C’è un piccolo episodio, tuttavia, che nell’economia simmetrica del racconto sembra isolato e contribuisce, una volta depositato nell’immaginazione del lettore, a creare un alone tossico all’intera storia: è l’incontro, nella prima parte, di Don Miguel con la ragazza delle vipere, incontro profetico e febbrile che punge i nervi di un Don Miguel già al limite dell’esaurimento per la sua passione. Il brano è marchiato da una profonda differenza con il resto del racconto, può dividere i lettori, chi scrive lo considera probabilmente l’apice delle pagine e una sezione senza la quale il racconto avrebbe perso molto dell’atmosfera onirica che lo caratterizza. In origine il brano era più lungo, e la stessa Yourcenar nella postfazione al racconto spiega di averlo ridotto perché leggermente fuori contesto, «qualcosa dell’appretto che hanno “i Sogni” nelle tragedie di una volta». E così dice di altre cose:

La prima Anna apparteneva ancora all’epoca in cui, alle prese con un immenso affresco destinato a rimanere incompiuto, scrivevo rapidamente, senza preoccupazioni compositive o stilistiche, attingendo direttamente a non so quale fonte che avevo dentro. Fu solamente più tardi, a partire da Alexis che mi sono messa alla rigida scuola del racconto alla francese; ed è ancora più tardi verso il 1932, che mi sono dedicata a ricerche di tecnica poetica dissimulata nella prosa, che a volte ne è rimasta rattrappita. Il testo del 1935 portava il segno di questi metodi diversi: avevo compresso certe frasi, come attraverso una serie di giri di vite, col rischio di farle scoppiare; un tentativo maldestro di stilizzazione irrigidiva qua e là l’atteggiamento dei personaggi. La maggior parte delle correzioni del 1980 è servita ad ammorbidire alcuni passaggi.

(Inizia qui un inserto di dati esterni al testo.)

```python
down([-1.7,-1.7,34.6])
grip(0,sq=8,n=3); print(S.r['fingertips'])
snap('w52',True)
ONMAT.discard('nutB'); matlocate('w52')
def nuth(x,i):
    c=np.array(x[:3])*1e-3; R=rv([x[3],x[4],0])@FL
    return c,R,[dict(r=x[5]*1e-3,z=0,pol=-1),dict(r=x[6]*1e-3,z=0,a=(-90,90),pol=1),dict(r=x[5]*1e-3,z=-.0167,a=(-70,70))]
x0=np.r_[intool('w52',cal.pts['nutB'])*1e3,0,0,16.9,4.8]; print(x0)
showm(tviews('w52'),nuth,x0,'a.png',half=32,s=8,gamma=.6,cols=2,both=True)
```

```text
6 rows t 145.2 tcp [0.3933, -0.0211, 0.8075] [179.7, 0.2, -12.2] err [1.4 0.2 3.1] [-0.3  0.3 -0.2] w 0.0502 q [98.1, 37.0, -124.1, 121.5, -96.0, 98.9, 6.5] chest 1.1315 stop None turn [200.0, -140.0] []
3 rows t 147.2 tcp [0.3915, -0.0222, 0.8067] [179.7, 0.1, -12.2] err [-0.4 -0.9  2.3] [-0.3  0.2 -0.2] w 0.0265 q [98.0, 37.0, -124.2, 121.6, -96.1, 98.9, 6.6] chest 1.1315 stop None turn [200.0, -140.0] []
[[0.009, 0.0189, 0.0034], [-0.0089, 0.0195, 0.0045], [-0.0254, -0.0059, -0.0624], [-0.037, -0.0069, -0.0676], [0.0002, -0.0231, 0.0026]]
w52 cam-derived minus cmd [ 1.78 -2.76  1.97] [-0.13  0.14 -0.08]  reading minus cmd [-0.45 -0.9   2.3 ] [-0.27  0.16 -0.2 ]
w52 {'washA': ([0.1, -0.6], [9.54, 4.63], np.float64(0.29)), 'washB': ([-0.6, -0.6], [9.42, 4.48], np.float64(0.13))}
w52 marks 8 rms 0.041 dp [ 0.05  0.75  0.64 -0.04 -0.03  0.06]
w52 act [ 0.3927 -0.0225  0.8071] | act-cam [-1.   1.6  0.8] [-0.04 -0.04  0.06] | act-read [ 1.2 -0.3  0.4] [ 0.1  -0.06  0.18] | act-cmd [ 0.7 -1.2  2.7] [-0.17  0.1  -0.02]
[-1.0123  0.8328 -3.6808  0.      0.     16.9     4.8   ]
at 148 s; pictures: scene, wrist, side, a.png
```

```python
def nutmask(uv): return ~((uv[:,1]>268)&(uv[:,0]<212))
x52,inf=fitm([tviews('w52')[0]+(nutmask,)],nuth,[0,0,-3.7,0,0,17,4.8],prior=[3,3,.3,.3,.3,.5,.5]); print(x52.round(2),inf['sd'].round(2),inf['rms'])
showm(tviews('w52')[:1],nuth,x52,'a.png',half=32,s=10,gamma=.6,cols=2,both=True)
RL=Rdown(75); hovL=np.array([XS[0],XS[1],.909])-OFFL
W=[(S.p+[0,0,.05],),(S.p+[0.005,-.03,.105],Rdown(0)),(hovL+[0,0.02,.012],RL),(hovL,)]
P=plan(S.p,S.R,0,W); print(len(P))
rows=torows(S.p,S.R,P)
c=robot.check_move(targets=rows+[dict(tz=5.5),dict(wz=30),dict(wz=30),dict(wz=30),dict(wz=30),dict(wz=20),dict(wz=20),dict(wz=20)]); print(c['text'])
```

Altre riflessioni, in questa preziosa postfazione, altre aggiunte, come alcuni particolari «strettamente legati al luogo e al tempo». E la considerazione su come il primo impulso alla scrittura sia nato attraverso un vero e proprio senso di possessione da parte dei personaggi, con i quali l’autrice aveva stretto una convivenza mentale. Tangibile e vera, come l’esistenza prensile di Anna e Miguel per il lettore ben oltre la chiusura del libro.